Maali Almeida steht in der Schlange, vor einem Tresen: einchecken oder doch "Zurück auf Los"? Der überfüllte Warteraum ist kein gewöhnlicher. Denn Maali ist tot, die anderen Wartenden sind tot wie er, mit fehlenden Gliedmaßen, klaffenden Wunden und weit aufgerissenen Augen.

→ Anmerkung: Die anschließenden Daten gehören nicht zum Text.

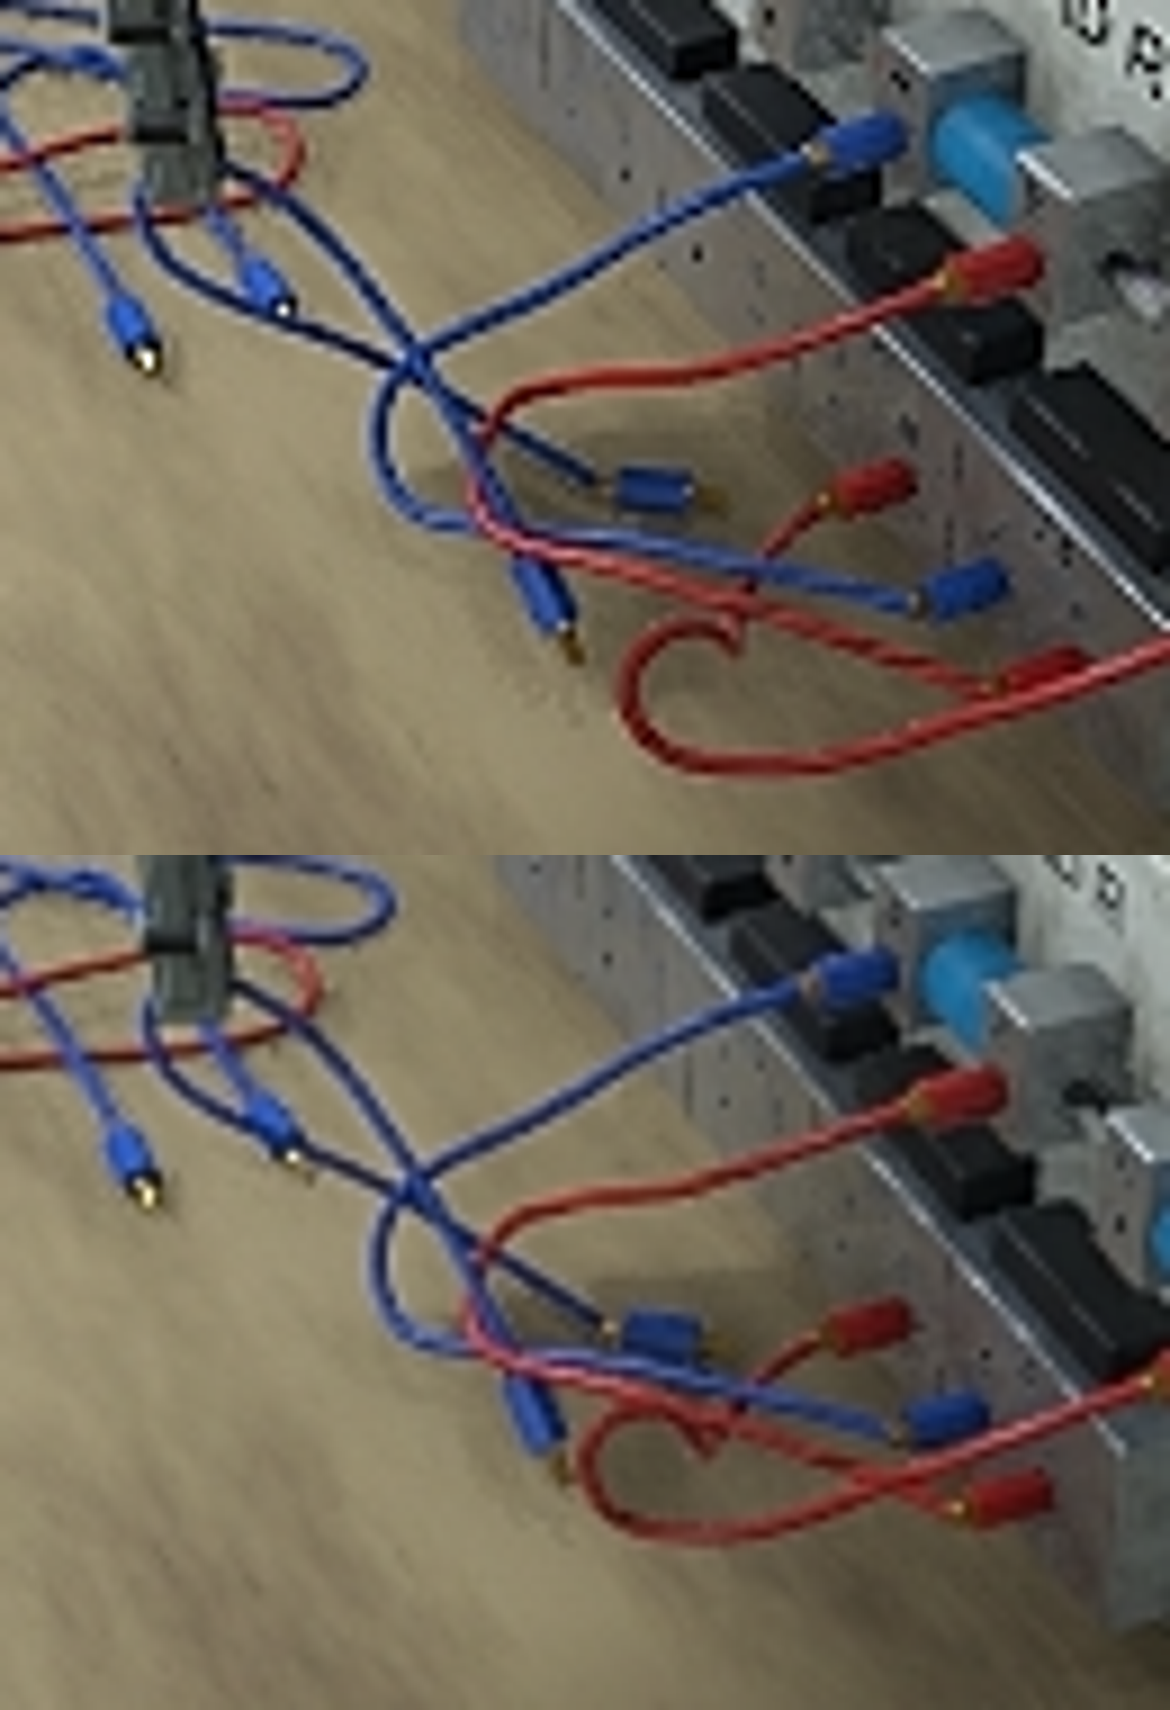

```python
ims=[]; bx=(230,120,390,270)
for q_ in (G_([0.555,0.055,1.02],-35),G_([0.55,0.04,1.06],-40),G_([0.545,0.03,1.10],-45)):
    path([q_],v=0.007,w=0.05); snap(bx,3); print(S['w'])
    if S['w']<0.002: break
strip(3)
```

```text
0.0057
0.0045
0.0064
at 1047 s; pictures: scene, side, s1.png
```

Dieser Ort ist anscheinend ein Sammelpunkt für alle, die Fragen zu ihrem Tod haben. Es gibt mehrere Schalter, und die verärgerten Kunden zetern und pöbeln die wenigen Mitarbeiter hinter den Tresen an. Das Leben nach dem Tod ist eine Steuerbehörde, und jeder will seine Rückzahlung. Leseprobe
Nur langsam realisiert Maali, dass er umgebracht wurde. Er, ein schwuler Kriegsfotograf in Sri Lanka, hat den Bürgerkrieg in den 80er-Jahren und seine Gräueltaten abgelichtet. Er, immer zwischen den Fronten, will herausfinden, wer sein Mörder war. Maali hat aber nur sieben Tage - hier: "sieben Monde" -, bevor seine Seele endgültig verloren geht.
Ein Labyrinth der Geister und Dämonen
Shehan Karunatilaka schickt seinen Protagonisten in ein Labyrinth der Geister und Dämonen: Sein Roman spielt Anfang der 90er-Jahre und ist eine grelle Mischung aus Fantasy, aus Goethes "Faust", Dantes "Inferno", aus "Pulp Fiction", Elvis, Freddy Mercury und Anime-Comics. Wer sich in diesen Roman hinein traut, wird ihn nach einer Weile atemlos in eine Ecke pfeffern oder weiterlesen wollen, wie süchtig. Wissen wollen, wer dieser Maali ist, der wie ein gelehriger Zauberschüler über die Dächer Colombos schwebt und versucht, mit den beiden ihm nächsten Menschen Kontakt aufzunehmen: seinem Geliebten DD und seiner engsten Freundin Jaki.
Der Bürgerkrieg in Sri Lanka: Der Autor berührt dieses traumatische Ereignis wie im Vorbeiflug. Schwer auszuhalten sind die Schilderungen aus einem Foltergefängnis oder die Entsorgung der Leichen. Maali ist das Auge, um die Toten ins Licht zu bringen, wortwörtlich. Er, der sich in einem pausenlosen Selbstgespräch eine "Schlampe" nennt, ist ein übersteuerter, sex- und spielsüchtiger Charakter mit dem Herz am rechten Fleck und Zyankali-Kapseln um den Hals.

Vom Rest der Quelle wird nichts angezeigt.